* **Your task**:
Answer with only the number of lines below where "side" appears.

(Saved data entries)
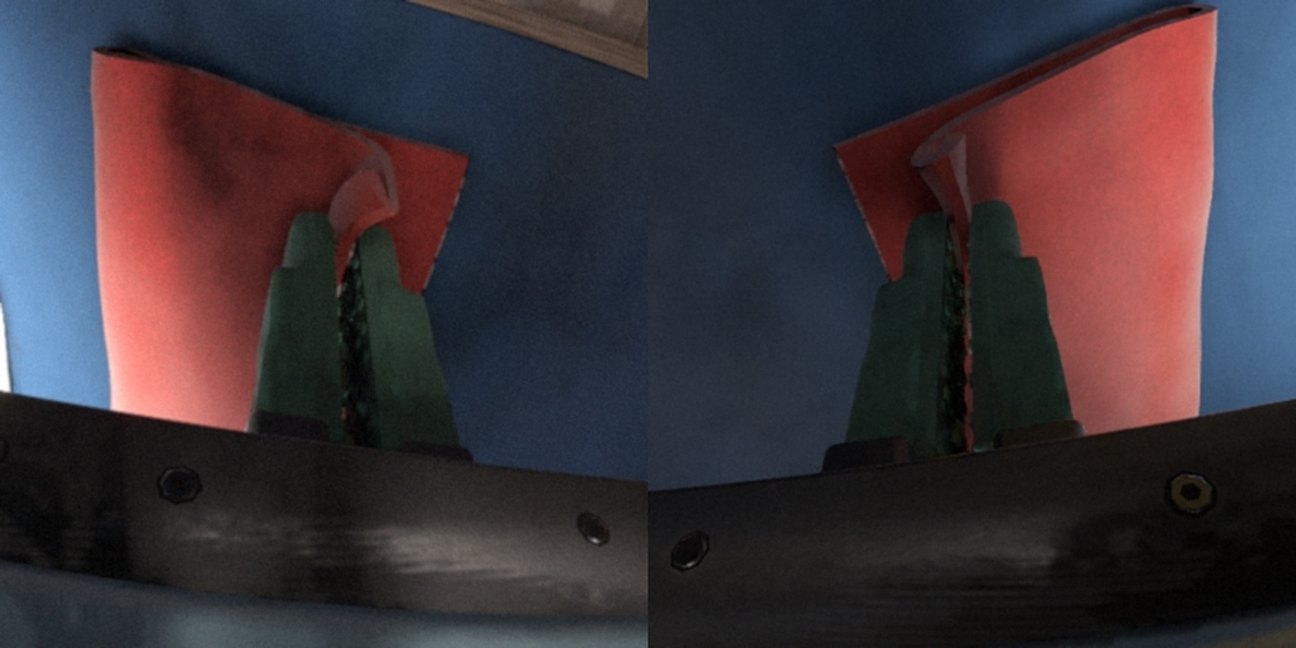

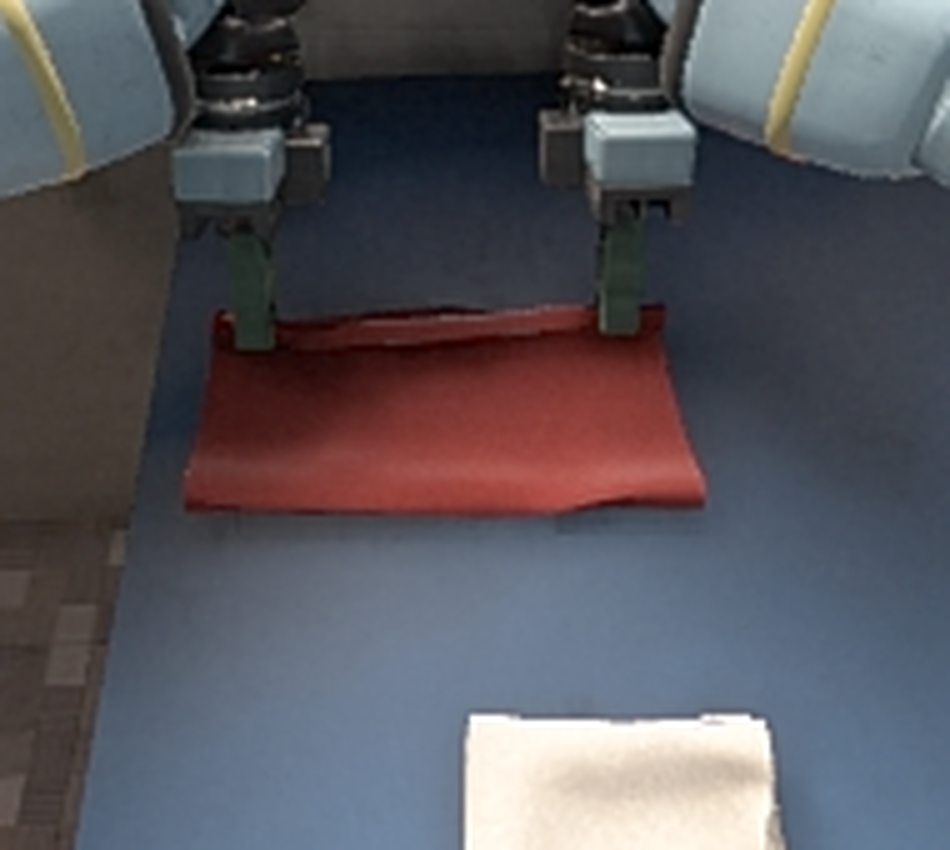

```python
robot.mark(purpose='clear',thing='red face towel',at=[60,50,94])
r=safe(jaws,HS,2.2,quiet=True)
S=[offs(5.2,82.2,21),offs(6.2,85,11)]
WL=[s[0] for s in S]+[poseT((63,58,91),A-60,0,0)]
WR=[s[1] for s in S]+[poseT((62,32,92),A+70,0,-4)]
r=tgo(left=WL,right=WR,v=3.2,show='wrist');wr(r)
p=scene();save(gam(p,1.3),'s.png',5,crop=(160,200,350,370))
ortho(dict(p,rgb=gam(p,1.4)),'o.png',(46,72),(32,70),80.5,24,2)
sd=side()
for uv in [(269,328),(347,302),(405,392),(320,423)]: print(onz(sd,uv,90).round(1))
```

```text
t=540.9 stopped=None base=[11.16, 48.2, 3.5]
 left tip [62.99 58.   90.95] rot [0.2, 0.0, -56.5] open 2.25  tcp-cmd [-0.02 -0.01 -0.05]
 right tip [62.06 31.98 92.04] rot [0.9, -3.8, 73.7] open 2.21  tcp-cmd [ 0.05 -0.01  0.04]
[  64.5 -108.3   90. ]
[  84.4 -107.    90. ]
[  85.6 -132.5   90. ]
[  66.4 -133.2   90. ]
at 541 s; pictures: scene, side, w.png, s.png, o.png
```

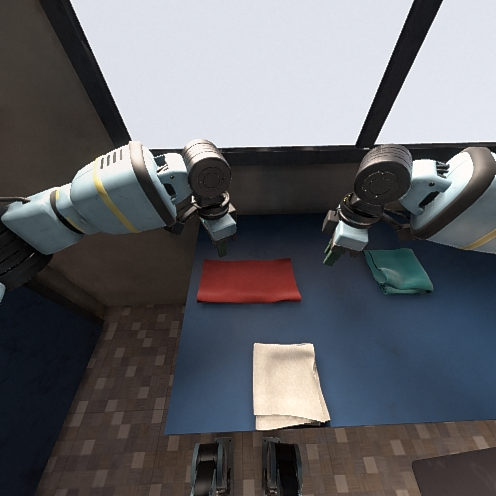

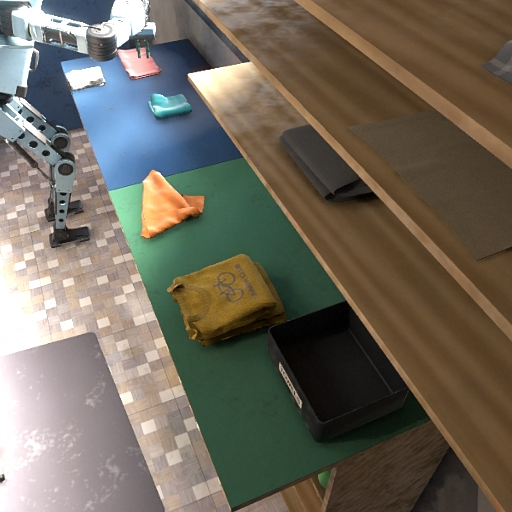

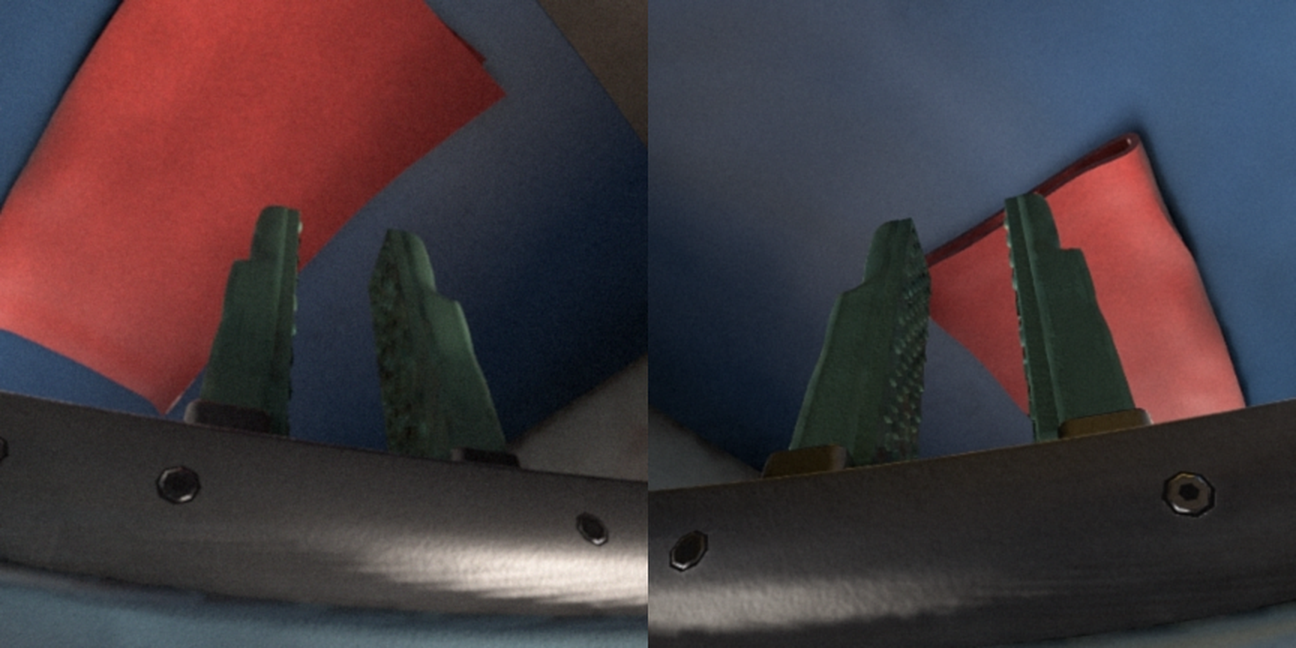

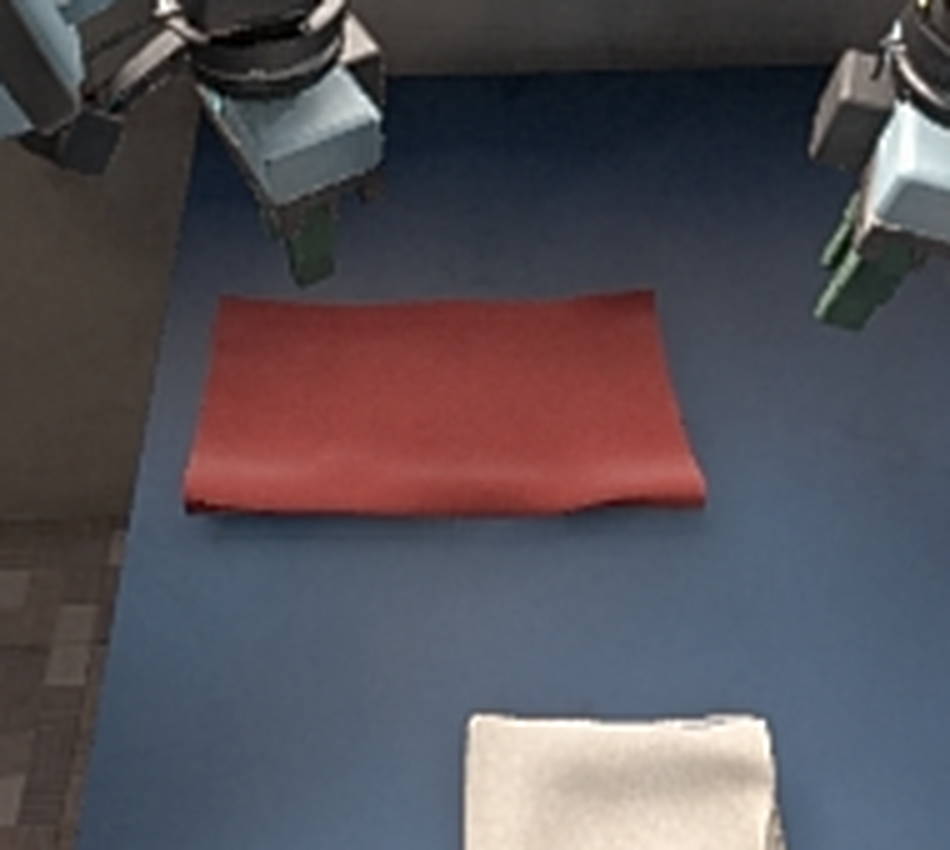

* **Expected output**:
2